Surely a man of your experience knows better than to leave yourself open to these sorts of caving hut japes? You didn't fall asleep in the common room did you? Have you checked a mirror?
 

Roger W

Well-known member
Even so, brought up some useful advice for under-endowed male cavers wondering how to...    :LOL:
 

Slug

Member
Les W said:
What have you learnt then slug?

Surely a man of your experience knows better than to leave yourself open to these sorts of caving hut japes? You didn't fall asleep in the common room did you?
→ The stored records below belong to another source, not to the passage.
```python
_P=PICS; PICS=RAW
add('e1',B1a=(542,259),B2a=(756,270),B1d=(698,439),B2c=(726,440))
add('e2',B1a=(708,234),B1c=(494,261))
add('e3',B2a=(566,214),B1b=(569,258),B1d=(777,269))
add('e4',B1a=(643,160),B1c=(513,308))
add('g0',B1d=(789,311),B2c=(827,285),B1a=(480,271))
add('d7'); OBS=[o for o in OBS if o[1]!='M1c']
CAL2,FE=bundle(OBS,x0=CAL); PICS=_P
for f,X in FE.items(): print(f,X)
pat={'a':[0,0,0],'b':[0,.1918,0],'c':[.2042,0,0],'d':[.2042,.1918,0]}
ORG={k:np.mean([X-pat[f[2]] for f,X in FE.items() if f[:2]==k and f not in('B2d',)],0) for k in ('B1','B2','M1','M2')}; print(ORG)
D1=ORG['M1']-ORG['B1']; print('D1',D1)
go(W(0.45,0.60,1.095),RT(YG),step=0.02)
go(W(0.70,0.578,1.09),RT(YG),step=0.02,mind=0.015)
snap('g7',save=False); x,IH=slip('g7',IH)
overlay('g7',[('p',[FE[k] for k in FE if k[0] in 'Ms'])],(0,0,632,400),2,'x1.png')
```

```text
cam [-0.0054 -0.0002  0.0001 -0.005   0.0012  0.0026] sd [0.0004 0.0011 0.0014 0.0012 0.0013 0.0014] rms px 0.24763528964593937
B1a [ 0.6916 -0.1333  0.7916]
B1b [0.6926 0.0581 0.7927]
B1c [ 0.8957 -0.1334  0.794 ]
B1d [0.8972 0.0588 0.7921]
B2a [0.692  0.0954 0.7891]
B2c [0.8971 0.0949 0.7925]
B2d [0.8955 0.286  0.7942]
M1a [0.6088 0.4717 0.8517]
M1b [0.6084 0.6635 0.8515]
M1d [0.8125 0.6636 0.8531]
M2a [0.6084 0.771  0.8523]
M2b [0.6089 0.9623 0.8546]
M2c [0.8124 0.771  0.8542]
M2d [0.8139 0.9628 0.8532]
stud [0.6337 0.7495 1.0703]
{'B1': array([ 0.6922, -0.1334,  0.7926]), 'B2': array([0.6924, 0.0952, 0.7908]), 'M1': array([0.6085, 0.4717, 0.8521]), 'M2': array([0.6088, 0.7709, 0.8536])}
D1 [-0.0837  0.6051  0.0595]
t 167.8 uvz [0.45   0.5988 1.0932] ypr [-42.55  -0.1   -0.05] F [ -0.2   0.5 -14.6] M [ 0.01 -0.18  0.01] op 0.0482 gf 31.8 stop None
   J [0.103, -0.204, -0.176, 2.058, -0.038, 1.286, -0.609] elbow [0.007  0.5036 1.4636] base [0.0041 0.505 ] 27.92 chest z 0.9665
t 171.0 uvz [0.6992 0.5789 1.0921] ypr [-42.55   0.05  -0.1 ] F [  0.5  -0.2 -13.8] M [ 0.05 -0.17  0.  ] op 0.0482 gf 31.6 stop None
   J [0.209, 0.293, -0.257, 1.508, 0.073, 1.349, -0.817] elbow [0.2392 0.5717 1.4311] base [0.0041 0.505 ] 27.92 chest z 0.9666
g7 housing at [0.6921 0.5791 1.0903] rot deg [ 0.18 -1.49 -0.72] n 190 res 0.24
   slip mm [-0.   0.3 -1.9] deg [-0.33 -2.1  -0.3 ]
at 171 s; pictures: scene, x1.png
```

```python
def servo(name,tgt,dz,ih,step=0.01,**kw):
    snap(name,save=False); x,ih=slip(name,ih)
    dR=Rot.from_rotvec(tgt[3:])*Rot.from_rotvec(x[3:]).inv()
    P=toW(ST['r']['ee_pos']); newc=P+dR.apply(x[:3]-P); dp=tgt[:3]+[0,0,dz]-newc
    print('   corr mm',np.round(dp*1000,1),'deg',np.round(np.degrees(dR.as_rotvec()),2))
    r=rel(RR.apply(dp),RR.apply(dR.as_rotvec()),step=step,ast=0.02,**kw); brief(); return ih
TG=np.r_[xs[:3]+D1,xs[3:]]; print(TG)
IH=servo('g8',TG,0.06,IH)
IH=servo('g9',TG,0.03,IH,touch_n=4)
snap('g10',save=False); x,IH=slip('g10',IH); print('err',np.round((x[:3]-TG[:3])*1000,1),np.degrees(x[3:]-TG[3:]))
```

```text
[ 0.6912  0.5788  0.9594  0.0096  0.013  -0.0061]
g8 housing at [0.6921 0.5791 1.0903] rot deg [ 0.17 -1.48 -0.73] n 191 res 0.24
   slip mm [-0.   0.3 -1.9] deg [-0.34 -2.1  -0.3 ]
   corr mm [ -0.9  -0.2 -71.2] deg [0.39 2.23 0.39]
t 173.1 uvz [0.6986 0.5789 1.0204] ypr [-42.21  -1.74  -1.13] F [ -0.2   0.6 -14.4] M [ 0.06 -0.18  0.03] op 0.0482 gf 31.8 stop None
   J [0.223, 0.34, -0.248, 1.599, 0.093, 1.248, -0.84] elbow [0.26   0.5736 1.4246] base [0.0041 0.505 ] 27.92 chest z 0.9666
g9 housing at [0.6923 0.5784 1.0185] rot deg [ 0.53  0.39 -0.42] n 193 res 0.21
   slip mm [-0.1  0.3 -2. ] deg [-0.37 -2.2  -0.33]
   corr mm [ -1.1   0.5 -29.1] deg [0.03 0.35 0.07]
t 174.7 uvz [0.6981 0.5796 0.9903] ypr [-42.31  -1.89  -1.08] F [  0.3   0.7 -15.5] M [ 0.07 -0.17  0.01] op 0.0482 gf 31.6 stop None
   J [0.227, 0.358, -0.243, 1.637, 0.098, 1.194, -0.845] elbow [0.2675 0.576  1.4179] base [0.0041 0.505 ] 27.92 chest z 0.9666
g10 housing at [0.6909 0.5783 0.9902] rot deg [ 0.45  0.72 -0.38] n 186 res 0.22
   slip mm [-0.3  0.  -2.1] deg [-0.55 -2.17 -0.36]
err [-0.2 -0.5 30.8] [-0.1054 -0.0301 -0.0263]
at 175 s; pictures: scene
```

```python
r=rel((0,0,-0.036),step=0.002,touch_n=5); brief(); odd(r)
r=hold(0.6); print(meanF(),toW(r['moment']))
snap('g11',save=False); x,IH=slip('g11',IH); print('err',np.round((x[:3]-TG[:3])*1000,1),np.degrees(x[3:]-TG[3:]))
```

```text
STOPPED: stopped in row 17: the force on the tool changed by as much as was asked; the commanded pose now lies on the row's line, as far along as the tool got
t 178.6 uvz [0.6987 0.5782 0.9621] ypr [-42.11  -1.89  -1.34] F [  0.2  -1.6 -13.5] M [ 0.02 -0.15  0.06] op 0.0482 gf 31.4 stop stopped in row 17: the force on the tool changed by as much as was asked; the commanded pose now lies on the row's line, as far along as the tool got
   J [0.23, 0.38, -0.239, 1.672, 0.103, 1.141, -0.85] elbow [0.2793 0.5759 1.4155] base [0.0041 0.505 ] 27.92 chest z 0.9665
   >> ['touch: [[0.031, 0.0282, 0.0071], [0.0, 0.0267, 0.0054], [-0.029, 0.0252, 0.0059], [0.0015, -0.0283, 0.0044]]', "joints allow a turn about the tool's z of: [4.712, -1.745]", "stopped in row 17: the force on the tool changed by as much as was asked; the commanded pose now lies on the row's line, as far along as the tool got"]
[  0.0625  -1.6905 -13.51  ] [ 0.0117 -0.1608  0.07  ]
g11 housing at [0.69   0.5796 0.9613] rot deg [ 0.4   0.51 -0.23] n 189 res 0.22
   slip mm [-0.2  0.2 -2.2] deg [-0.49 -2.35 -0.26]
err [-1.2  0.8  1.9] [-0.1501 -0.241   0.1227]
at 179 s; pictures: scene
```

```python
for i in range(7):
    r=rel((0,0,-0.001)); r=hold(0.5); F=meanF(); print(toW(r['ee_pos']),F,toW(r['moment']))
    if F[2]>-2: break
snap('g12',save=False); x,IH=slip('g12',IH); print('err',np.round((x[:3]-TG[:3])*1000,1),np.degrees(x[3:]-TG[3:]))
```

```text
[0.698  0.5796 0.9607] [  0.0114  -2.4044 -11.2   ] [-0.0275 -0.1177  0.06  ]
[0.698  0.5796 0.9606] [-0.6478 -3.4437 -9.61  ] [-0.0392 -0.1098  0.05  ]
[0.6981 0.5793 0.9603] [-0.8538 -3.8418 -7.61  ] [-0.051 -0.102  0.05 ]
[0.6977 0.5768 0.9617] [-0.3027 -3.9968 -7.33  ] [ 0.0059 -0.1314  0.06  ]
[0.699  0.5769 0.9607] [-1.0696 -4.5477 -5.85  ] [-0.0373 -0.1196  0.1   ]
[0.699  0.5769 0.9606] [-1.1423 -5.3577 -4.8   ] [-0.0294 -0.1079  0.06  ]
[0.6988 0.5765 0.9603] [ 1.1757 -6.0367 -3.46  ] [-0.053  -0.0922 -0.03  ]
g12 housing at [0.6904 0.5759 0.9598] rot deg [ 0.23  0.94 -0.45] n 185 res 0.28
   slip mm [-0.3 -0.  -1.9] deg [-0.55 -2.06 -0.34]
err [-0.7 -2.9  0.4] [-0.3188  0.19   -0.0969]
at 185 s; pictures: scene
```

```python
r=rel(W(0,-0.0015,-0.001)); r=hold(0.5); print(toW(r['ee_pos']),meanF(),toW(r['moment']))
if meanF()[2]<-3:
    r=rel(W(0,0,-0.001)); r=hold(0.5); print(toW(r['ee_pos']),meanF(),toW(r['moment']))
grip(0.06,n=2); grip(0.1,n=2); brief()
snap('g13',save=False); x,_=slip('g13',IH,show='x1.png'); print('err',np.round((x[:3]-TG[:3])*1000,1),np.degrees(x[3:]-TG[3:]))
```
Have you checked a mirror?

I was foolish enough to leave myself logged into the library PC  :(

But on a serious note, having a weener similar to that of an Argos pen is no laughing matter, and I would appreciate it if people did not mention it to me when they see me at Hidden Earth 2010, especially if you see me trying to chat up a piece of skirt.


Thanks

Slug
 

MadPierre

New member
2 solutions offered:

1) Duct tape, length of garden hose.

2) Colostomy.

Hope this helps, of course this now raises the ugly spectre of a numero deux.  Pass the clingfilm.
 

graham

New member
MadPierre said:
2 solutions offered:

1) Duct tape, length of garden hose.

2) Colostomy.

Hope this helps, of course this now raises the ugly spectre of a numero deux.  Pass the clingfilm.

A colostomy won't help Slug's problem, though it could make dealing with Number 2s more straightforward.
 

mrodoc

Well-known member
MadPierre said:
2 solutions offered:

1) Duct tape, length of garden hose.

2) Colostomy.

Hope this helps, of course this now raises the ugly spectre of a numero deux.  Pass the clingfilm.

I think the word you were looking for is cystectomy.